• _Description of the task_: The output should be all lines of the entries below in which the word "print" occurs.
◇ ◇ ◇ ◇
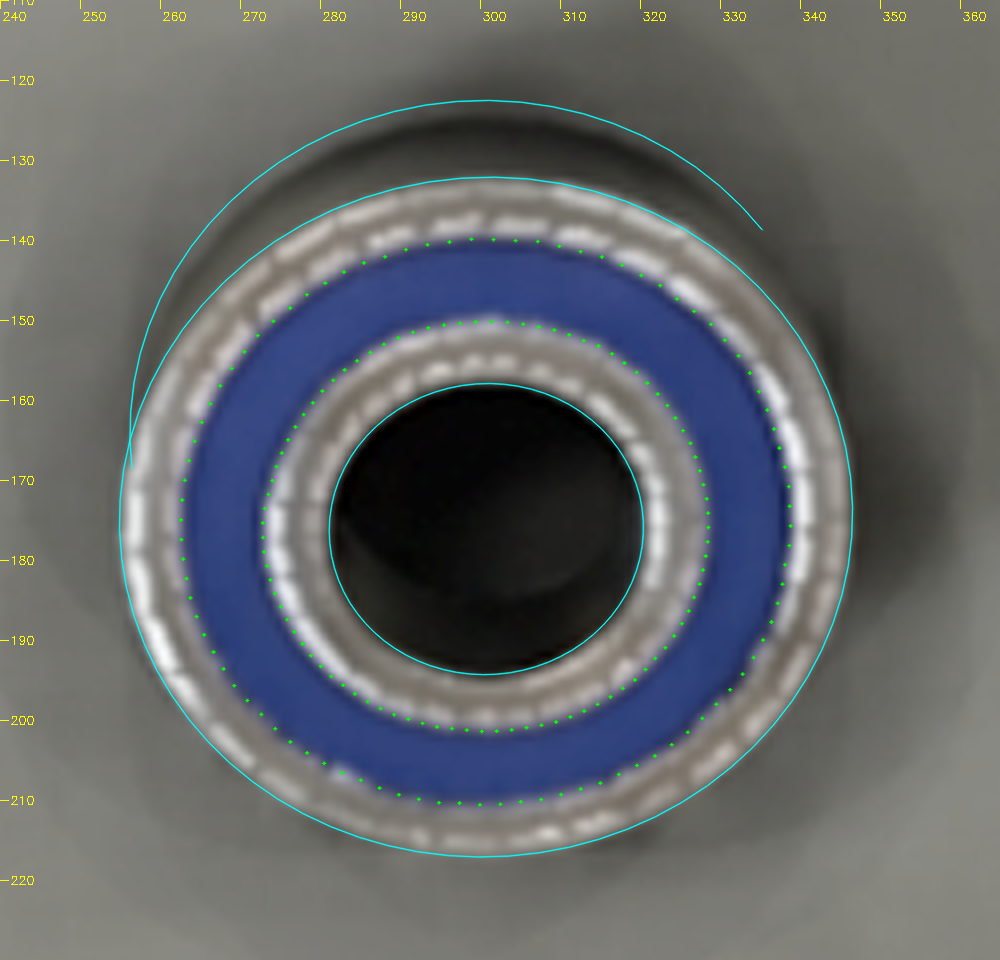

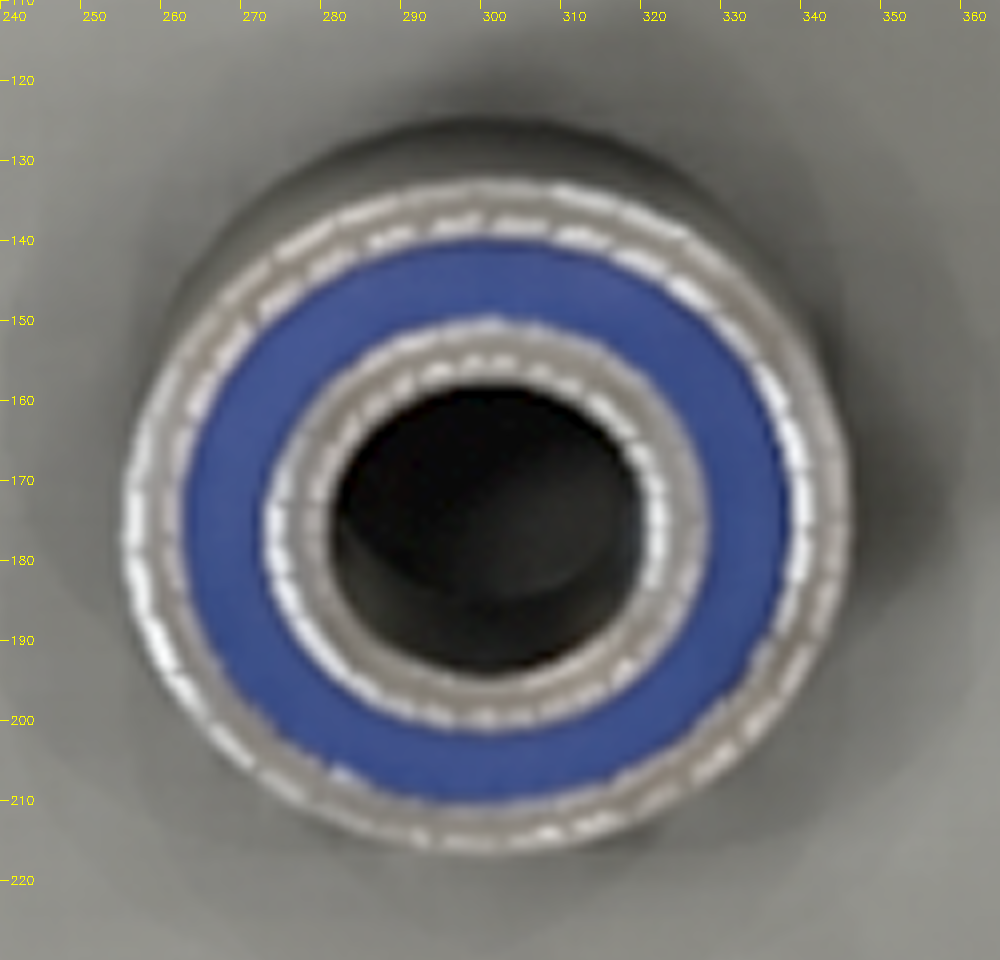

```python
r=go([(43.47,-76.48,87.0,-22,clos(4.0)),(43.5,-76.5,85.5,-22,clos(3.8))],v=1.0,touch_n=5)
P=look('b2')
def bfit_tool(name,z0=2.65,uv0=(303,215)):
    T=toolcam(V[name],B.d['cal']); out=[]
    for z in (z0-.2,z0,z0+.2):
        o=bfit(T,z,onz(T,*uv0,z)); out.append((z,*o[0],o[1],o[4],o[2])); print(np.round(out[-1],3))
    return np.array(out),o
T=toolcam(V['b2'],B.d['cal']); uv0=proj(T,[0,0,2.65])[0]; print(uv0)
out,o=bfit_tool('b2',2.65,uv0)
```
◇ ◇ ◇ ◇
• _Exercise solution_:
        o=bfit(T,z,onz(T,*uv0,z)); out.append((z,*o[0],o[1],o[4],o[2])); print(np.round(out[-1],3))
T=toolcam(V['b2'],B.d['cal']); uv0=proj(T,[0,0,2.65])[0]; print(uv0)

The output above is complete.